Home / Latest News / Press releases / Spanish banks post profits of €3,993 million through March, up 15.3%

Consolidated income statement
Spanish banks recorded attributable profit of €3,993 million in the first quarter of 2018, representing an increase of 15.3% compared with the same period of the previous year. Lower provisioning needs and reduced expenses drove this growth.
In a scenario of very low, even negative, official interest rates in Europe and with an average balance sheet 2.7% lower than a year earlier, net interest income stood at €14,449 million in the first three months of 2018, a year-on-year decrease of 2.4%.
Lower gains on financial transactions and foreign exchange differences, around €530 million, were almost entirely offset by higher net fee and commission income and income from other operating results. As a result, gross income remained above €21,000 million through March, down 3.2%.

Operating expenses posted a slight year-on-year reduction of 0.8%, bringing the cost-to-income ratio to 49%, one percentage point higher than in the first quarter of the previous year. Loan-loss provisions, affected by the significant write-downs recorded by one institution in the first three months of 2017, fell by €1,146 million through March, a decrease of 22%.
Following a 17.6% increase in recognised income tax expense, profit for the period rose to €4,662 million, representing a return on average assets (ROA) of 0.74%, up seven basis points.
Non-controlling interests, affected by extraordinary results recognised at the start of 2017, fell by 27%, bringing attributable profit to €3,993 million, up 15.3%. Return on equity (ROE) reached 7.97% and, despite a 1.9% annual increase in average equity, exceeded the ratio a year earlier by 92 basis points.
Consolidated balance sheet
The aggregate consolidated balance sheets of Spanish banks stood at €2.53 trillion as of March 31, 2018, a 3% reduction (€79,000 million) compared with the same period of the previous year.
Among the main balance-sheet items, lending to customers fell by 3.6% to €1.48 trillion. The non-performing loan ratio declined by almost one percentage point to 4.6%, while the coverage ratio rose to 69% of doubtful assets, an increase of four percentage points.

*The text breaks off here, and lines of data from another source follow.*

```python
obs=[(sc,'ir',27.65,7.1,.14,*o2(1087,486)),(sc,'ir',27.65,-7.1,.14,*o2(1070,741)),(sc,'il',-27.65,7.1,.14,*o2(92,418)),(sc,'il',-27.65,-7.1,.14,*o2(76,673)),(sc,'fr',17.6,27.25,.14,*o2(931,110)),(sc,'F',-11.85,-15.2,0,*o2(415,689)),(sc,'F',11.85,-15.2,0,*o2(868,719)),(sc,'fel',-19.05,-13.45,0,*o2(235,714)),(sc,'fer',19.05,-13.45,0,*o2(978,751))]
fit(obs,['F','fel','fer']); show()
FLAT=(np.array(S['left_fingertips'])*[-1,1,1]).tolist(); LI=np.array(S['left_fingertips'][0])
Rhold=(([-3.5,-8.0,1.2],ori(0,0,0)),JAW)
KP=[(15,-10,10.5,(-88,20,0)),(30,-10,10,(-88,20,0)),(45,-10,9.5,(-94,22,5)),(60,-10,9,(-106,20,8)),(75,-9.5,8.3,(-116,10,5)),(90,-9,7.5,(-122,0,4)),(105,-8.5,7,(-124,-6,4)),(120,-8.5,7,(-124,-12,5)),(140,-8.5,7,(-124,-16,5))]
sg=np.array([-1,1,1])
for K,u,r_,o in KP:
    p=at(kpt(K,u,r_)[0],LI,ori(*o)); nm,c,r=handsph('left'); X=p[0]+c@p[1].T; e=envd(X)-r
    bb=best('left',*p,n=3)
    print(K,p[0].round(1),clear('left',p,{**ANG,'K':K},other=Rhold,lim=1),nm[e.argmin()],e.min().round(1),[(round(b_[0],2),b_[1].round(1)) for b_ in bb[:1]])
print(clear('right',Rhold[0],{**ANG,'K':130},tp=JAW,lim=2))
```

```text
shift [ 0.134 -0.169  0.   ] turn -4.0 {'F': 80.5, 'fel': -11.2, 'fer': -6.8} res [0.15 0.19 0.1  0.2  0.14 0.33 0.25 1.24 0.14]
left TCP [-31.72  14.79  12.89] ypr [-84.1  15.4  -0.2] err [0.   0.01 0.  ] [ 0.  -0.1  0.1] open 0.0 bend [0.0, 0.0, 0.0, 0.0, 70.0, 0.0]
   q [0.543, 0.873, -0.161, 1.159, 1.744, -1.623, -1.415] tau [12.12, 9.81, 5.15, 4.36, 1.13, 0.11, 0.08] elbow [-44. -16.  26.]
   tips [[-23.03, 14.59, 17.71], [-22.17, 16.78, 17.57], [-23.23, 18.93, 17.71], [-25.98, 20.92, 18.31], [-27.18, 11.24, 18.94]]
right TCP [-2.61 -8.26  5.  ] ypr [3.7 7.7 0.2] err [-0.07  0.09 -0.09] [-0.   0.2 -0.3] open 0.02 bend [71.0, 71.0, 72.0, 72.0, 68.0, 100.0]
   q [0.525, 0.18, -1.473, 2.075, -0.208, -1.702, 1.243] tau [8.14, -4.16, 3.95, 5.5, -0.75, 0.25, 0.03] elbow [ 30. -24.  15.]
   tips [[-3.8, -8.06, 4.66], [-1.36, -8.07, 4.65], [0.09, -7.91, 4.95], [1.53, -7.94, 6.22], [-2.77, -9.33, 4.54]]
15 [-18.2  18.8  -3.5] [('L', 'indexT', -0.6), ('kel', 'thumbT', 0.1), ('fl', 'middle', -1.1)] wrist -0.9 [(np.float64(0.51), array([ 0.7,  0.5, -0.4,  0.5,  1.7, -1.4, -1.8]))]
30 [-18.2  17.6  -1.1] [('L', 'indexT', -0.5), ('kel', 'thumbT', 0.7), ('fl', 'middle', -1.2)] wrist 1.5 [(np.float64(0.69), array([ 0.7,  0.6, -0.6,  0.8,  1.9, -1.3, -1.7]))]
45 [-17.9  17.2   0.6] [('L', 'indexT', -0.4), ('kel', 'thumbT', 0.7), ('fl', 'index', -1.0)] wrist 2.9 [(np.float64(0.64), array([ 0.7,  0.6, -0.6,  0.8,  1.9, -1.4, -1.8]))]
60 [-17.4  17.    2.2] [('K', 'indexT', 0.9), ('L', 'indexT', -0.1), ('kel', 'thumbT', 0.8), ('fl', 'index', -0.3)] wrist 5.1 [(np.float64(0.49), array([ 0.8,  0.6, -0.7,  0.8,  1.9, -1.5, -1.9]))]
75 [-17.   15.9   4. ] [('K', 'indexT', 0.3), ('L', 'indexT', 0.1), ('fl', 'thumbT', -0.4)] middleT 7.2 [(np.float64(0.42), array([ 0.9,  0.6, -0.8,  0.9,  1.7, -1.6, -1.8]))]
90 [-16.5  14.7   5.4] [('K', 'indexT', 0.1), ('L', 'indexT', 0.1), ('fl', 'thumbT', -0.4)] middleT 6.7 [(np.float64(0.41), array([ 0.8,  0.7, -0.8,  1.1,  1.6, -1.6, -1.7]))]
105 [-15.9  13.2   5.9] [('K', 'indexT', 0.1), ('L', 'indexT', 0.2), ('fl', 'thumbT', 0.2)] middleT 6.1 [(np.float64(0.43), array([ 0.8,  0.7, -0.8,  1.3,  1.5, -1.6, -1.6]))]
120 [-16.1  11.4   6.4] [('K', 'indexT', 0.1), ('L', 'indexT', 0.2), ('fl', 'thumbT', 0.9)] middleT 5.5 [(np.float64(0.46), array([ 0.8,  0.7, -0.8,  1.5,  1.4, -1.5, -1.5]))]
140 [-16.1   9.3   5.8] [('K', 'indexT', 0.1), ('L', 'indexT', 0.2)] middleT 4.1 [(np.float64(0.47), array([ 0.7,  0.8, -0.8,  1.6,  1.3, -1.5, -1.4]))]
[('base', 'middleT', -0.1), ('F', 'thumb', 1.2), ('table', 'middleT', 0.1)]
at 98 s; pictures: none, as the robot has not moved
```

Customer deposits, amounting to €1.37 trillion, fell by 2.5%, bringing the loans-to-deposits ratio (LtD, loan to deposits ratio) to 108%, compared with 110% a year earlier.
The remaining main balance-sheet headings, especially those related to fixed-income securities, also declined, and funding taken from central banks and credit institutions fell significantly to €47,000 million, representing just 1.9% of total assets.
Equity, affected by negative translation-difference reserves recognised in the second half of 2017 and, to a lesser extent, by the entry into force of IFRS 9, fell by 5.1%, but still accounts for 7.5% of total assets. The CET1 capital ratio stood at 11.3%, 53 basis points lower.